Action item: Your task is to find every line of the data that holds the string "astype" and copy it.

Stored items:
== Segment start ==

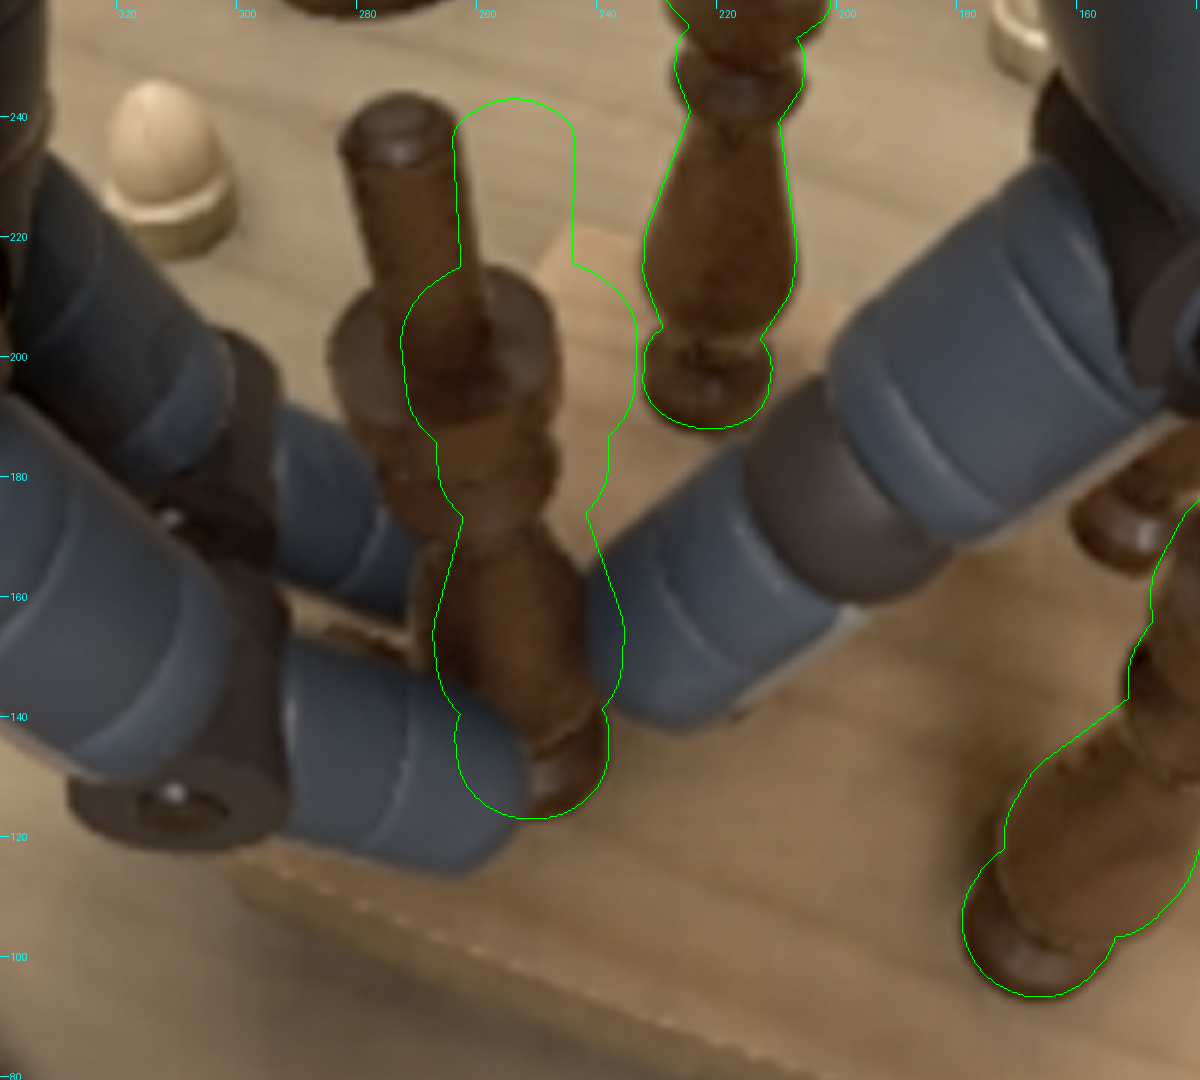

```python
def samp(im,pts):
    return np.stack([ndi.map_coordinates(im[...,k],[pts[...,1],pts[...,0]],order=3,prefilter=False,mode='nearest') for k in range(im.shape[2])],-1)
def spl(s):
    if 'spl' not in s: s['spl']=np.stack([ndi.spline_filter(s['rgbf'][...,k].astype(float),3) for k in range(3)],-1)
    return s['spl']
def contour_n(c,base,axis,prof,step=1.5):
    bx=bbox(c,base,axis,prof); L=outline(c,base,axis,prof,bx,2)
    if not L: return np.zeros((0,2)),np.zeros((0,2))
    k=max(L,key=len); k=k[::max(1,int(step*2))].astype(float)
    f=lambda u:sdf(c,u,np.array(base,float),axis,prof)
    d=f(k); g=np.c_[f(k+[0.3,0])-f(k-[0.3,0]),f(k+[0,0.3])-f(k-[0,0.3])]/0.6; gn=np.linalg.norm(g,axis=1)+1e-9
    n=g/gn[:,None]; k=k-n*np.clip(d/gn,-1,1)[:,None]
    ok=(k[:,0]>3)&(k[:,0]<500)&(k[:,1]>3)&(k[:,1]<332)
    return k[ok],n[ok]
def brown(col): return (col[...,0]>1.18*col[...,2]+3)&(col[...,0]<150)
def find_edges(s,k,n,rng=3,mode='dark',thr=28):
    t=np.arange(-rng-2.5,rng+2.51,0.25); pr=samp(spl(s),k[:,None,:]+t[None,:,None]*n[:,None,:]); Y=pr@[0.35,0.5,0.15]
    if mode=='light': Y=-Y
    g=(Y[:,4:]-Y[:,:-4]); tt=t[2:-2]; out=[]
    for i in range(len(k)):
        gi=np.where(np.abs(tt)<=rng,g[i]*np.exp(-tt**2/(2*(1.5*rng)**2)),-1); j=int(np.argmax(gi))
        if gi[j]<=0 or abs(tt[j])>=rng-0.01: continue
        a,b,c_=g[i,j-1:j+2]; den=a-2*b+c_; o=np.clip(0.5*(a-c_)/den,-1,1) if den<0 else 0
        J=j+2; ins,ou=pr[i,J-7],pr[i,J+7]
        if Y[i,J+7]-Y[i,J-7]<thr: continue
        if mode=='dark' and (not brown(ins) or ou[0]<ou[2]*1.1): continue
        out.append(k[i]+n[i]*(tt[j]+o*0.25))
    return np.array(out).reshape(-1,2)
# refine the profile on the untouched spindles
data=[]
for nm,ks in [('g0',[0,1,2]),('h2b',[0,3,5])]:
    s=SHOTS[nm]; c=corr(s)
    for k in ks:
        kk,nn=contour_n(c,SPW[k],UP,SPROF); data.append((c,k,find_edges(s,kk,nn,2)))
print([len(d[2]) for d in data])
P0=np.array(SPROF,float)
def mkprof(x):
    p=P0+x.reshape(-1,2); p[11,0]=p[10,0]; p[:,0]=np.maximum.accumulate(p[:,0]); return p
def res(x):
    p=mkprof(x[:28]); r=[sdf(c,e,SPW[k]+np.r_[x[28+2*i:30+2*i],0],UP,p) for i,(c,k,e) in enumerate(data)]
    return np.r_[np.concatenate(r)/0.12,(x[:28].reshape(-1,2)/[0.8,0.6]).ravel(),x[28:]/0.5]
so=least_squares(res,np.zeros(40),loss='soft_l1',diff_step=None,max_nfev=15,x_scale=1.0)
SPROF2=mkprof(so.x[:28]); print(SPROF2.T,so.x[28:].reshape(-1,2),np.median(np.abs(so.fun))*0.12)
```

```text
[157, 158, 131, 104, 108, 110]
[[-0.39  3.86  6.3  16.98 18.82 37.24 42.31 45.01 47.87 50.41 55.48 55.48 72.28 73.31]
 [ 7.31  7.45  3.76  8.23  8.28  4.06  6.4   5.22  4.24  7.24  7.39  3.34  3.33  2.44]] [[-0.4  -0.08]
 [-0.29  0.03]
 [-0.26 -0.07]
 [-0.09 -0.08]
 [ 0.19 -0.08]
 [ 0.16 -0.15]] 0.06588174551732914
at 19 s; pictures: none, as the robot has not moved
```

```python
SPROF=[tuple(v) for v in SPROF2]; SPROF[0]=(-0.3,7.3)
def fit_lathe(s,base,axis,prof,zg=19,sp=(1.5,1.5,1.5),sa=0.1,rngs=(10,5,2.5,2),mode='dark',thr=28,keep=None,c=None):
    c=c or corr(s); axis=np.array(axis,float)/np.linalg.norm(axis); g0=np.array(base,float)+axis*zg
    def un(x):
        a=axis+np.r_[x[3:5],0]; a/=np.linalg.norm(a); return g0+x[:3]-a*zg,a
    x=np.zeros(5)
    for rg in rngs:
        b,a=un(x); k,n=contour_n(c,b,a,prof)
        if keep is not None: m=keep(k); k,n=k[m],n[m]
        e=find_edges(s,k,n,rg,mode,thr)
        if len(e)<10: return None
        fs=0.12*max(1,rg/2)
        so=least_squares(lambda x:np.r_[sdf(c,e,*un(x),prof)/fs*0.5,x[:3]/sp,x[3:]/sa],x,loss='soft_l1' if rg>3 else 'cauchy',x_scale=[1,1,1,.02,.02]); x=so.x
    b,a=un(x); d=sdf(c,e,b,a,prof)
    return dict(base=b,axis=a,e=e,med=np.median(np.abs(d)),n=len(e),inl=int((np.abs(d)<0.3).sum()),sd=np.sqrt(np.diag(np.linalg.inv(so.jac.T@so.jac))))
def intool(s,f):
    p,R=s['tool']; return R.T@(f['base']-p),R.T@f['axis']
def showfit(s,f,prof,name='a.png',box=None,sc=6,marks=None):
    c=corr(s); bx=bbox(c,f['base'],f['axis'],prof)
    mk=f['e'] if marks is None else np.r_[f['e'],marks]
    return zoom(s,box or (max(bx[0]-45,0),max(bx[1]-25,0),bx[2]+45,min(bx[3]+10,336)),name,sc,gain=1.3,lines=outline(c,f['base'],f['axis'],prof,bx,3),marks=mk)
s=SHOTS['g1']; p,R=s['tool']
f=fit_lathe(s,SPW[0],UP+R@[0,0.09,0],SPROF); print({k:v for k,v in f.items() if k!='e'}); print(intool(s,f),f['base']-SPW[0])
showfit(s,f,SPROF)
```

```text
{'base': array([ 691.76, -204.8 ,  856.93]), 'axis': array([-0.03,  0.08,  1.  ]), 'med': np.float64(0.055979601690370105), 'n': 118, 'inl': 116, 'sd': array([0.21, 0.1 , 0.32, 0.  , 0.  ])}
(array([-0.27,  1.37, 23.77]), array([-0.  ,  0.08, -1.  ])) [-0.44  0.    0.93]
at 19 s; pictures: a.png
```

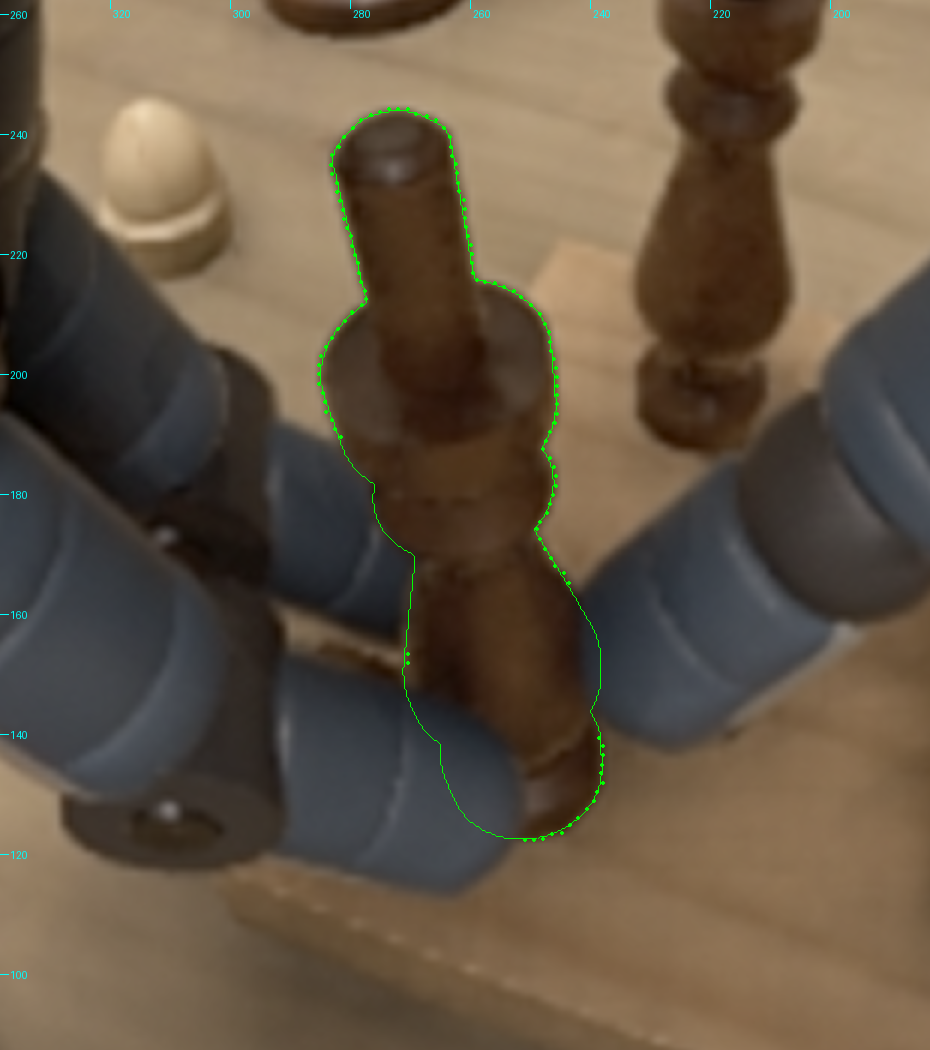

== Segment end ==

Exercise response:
    if 'spl' not in s: s['spl']=np.stack([ndi.spline_filter(s['rgbf'][...,k].astype(float),3) for k in range(3)],-1)
    k=max(L,key=len); k=k[::max(1,int(step*2))].astype(float)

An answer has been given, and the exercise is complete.